Under Article 226 we also have wide powers to set right such anomalies that result in gross and manifest injustice to a prisoner. When the prisoner has come to this Court complaining that his right under Article 21 guaranteed by the Constitution of India has been violated by the subsequent judgment in Crl. A. No. 1030/2006, we cannot turn a Nelson’s eye to it and refuse to invoke the extraordinary jurisdiction conferred on us by Article 226 of the Constitution of India. The life imprisonment imposed on the detenu in Crl.A. No. 1030/2006 is non-est in law.

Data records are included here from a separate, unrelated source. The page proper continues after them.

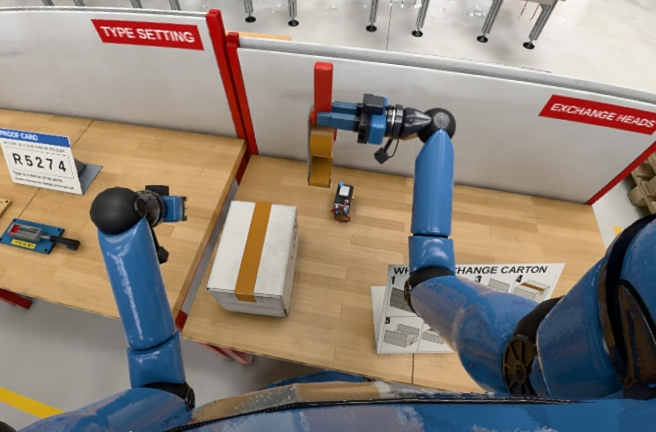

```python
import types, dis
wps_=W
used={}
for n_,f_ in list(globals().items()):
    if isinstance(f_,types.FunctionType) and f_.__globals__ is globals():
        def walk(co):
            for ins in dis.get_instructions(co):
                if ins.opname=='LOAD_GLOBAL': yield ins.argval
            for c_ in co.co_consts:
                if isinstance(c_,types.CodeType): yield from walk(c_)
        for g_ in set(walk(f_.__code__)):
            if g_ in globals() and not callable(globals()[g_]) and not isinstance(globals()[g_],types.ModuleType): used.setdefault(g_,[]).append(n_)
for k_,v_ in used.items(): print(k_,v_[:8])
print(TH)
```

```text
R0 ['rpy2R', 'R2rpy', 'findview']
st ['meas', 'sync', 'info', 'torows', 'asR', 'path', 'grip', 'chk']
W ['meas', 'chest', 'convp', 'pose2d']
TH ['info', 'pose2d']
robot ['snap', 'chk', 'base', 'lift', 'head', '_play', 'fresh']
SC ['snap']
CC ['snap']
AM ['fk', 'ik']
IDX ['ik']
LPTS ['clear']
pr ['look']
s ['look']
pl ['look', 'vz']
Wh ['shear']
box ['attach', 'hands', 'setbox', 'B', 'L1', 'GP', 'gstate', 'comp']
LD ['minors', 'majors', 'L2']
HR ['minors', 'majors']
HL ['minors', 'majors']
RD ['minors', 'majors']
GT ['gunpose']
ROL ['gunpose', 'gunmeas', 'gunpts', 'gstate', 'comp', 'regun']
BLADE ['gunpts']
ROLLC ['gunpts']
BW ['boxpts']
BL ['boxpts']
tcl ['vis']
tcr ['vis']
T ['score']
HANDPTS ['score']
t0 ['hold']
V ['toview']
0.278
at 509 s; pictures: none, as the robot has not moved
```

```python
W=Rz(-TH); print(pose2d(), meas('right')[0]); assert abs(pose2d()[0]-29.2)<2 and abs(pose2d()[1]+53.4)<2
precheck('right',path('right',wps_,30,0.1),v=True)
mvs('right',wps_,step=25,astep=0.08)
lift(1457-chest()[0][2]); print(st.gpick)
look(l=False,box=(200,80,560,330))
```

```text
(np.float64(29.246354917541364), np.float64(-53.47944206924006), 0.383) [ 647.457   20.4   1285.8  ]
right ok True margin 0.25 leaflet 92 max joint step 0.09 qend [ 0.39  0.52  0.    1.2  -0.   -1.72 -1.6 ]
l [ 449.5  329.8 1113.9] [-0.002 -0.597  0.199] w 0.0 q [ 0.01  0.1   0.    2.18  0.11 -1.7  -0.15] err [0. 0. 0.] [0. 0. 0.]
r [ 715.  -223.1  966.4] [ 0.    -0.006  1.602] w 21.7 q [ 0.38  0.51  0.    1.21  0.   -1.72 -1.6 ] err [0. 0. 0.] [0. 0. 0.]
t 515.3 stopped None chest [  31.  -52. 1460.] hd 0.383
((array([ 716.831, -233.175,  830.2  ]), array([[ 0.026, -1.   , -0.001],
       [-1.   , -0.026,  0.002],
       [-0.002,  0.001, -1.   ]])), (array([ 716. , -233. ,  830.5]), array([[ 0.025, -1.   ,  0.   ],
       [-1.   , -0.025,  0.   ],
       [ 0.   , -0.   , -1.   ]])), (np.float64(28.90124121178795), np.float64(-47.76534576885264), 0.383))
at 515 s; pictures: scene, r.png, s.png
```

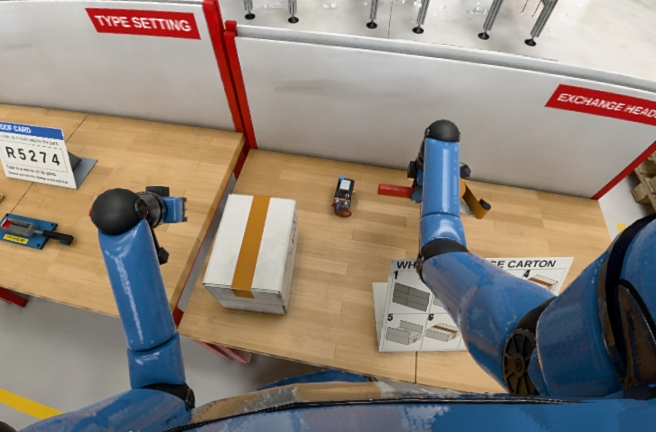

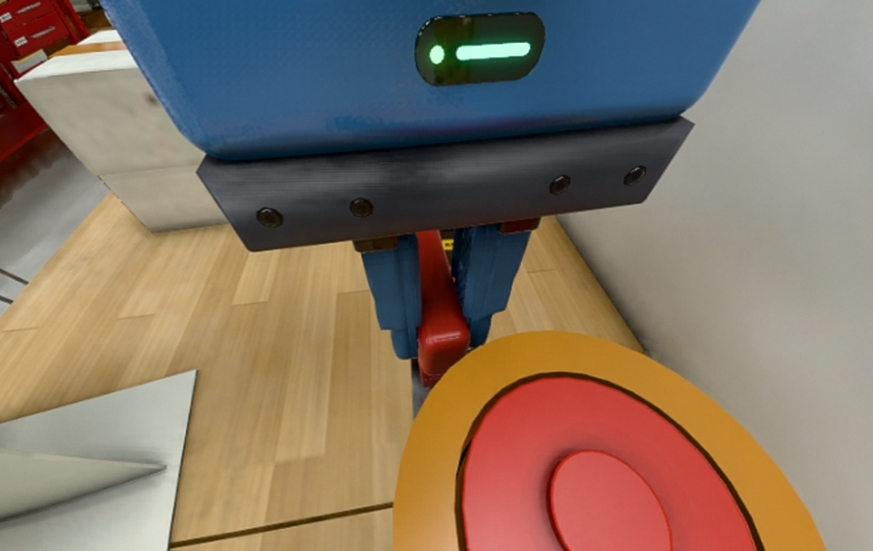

Therefore we hold that the sentence of ten years imprisonment imposed by this Court on 23.08.2006 in Crl.A.Nos.809/2004 and 100/2005 to A2 and A3 will hold good for the detenu in this case Chinnavan @ Saravanan (A1) and A4 (whose name we are not able to deduce from the case records) involved in Erode North Police Station Cr. No. 559/2001, convicted and sentenced in S.C. No. 51/2002 on 19.06.2003 by the learned Principal District and Sessions Court, Erode. Accordingly, this Habeas Corpus Petition is disposed of. Petition disposed of.